Eric held out his plate. “Looks fine to me. I'll have your share if you don't want it.”
“There's a man for you, teeth like steel.” His dad heaped Eric's plate, then shook his head at Stephen. “You wouldn't want this burned stuff, it's not good enough for you.”
“But Dadâ”
“Don't worry, Stephen,” his mum said as she headed back into the kitchen. “There's plenty of mashed potatoes to fill up on.”
His dad was staring at him, just waiting for an excuse to send him to his room or worse. Stephen dropped his eyes. His mum would save him some for later. He kept quiet through the rest of the meal while his mum asked Eric questions. Eric didn't say much about the Cloughs except “They're all right.” He told a long story about going to a big house in Cressbrook to measure up for a cabinet to hold the missus's Toby jugs. “Put a locking door on it,” the man had said. “Those things are valuable.” Imagine that, locking up bits of pottery you could get in the jumble sales.
“Come upstairs,” Stephen said when they'd finished the baked jam roll, Eric's favorite. “I want to show you something.”
As soon as they walked into the bedroom they'd always shared, Stephen knew he'd made a mistake.
“Hey man, what's that thing on my desk? That's mine, get that thing out of here.”
Eric crossed their small room, picked up the wire cage, and gave it a shake.
Stephen heard Happy scrabbling around. He grabbed Eric's arm. “Stop! You're frightening Happy! Mrs. Rosson let me keep him over mid-term, she'll kill me if anything happens to him!”
Eric got that look on his face that meant Stephen was buggered. He lifted the cage over his head, too high for Stephen to see inside, and swung it back and forth. “So what's it worth to you?”
Stephen glanced towards the bank on his desk, a metal postbox that Nana had given him when he was five. He'd stopped putting money in when he realized that Eric was taking it. After Eric was nicked, he'd gathered the coins he'd stashed in various hiding places and dropped them one by one through the slot marked
LETTERS
. “I've got almost a pound.”
Eric's lips curled into a sneer. “Is that all the little rat's worth? Let's have a look.” Warning Stephen to stay back, he set the cage on the floor, kneeled in front, and stuck one hand inside. “Where are you, then, little rat face?”

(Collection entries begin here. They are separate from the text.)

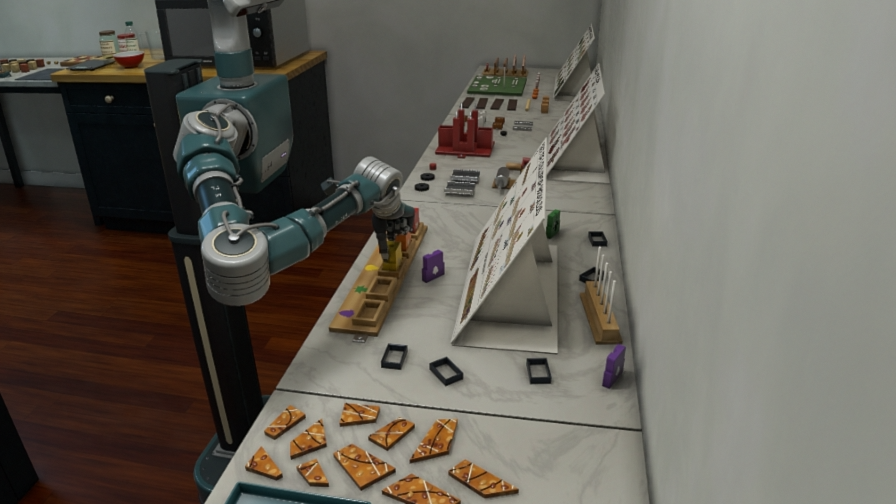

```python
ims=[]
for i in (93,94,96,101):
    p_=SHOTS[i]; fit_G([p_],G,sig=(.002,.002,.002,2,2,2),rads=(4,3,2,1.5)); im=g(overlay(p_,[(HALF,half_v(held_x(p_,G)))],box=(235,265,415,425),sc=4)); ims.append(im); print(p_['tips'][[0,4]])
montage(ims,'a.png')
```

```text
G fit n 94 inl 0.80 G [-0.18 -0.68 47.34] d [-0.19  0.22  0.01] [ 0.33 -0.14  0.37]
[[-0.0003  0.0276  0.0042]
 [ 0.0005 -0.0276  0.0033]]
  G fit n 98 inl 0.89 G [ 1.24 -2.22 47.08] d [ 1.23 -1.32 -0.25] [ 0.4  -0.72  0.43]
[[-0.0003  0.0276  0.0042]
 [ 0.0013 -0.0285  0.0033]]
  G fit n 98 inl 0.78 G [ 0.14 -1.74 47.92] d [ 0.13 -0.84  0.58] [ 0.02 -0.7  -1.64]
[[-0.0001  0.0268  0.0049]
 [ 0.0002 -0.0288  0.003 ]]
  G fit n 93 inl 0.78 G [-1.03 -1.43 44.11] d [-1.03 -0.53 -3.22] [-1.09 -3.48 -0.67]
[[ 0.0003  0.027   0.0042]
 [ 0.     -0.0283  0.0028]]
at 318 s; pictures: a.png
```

“You can have my penknife,” Stephen said as Eric's fingers dug through the wood shavings where Happy liked to hide.
“Why thank you!” Eric's hand closed around the trembling gerbil and he drew it from the cage. “Nothing like a penknife to jingle in your pocket along with a bit of change. It's not enough, though, is it, little rat face?” He looked up at Stephen.

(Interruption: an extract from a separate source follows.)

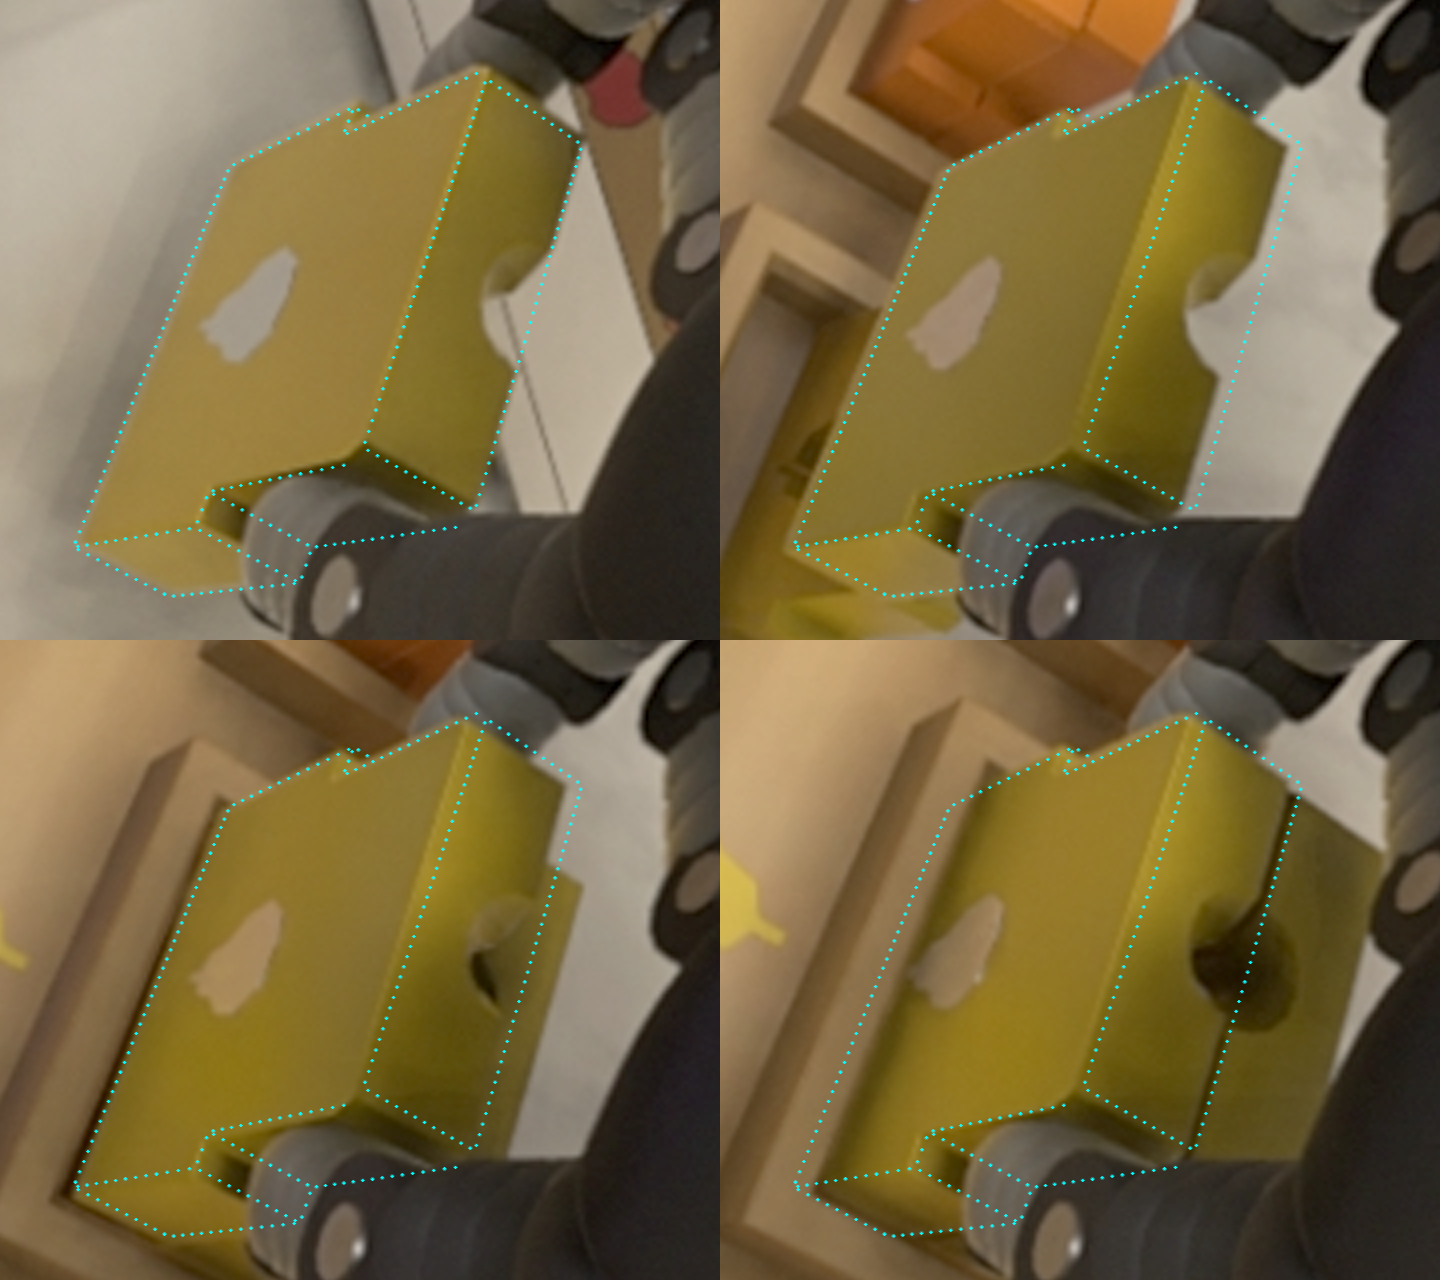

“What else do you want?” Stephen cried. “You took my Walkman when yours broke, and that was all I had.”
“What you have that I don't,” said Eric, “is freedom. I can't move without Clough's bloody sheepdog following me, and I can't even talk to my friends. Now does that seem fair? You wouldn't like it if you couldn't talk to your mates, would you?”

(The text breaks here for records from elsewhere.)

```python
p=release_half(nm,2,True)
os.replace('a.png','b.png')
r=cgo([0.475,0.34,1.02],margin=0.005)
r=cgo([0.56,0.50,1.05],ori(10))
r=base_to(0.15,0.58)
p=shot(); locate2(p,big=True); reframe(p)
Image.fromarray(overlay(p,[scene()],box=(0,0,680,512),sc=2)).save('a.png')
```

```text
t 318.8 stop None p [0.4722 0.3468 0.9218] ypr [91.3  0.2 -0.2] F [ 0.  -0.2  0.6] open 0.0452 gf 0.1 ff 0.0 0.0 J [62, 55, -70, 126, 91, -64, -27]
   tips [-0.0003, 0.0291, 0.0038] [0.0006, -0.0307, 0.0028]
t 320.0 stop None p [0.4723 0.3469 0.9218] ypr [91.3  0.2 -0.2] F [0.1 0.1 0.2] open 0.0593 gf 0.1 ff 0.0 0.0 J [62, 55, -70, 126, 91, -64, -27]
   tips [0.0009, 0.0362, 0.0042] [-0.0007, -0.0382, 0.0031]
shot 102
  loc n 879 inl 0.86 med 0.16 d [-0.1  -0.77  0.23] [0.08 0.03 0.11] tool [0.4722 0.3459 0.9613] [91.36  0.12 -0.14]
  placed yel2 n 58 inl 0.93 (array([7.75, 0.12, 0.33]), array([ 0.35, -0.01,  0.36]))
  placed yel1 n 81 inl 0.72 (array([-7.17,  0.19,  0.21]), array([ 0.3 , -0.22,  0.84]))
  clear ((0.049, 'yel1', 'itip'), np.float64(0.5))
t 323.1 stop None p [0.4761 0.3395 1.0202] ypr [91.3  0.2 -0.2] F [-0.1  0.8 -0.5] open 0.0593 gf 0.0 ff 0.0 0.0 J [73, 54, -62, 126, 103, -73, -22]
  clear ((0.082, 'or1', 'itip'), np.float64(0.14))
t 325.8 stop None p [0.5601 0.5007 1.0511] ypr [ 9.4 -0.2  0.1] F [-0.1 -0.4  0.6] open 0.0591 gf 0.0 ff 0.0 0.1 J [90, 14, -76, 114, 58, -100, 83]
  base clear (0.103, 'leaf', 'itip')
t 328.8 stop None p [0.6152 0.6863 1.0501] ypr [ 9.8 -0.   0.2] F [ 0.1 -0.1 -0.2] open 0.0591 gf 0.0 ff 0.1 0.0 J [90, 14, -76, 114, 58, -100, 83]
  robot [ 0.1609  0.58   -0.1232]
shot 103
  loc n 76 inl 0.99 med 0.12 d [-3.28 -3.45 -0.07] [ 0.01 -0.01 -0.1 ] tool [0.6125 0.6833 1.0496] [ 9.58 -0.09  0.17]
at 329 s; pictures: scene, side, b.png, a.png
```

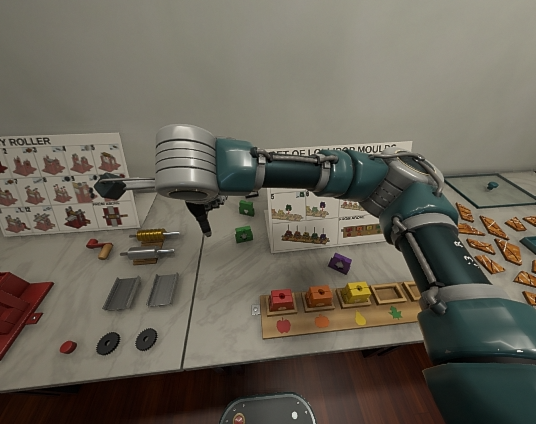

“That would be awful,” Stephen said, though truth to tell the only bloke he was mates with lived up in Tideswell. Their mums were friends, that's how they got to know each other. He didn't see much of his schoolmates; his mum didn't have time for that. “What do you want me to do?”
Eric took a folded piece of paper from his pocket. “See this? We're going to go out and leave it near the river for the Grand Master, the man I told you about. I've got a bit of food for him too, and a few of Dad's cigs.”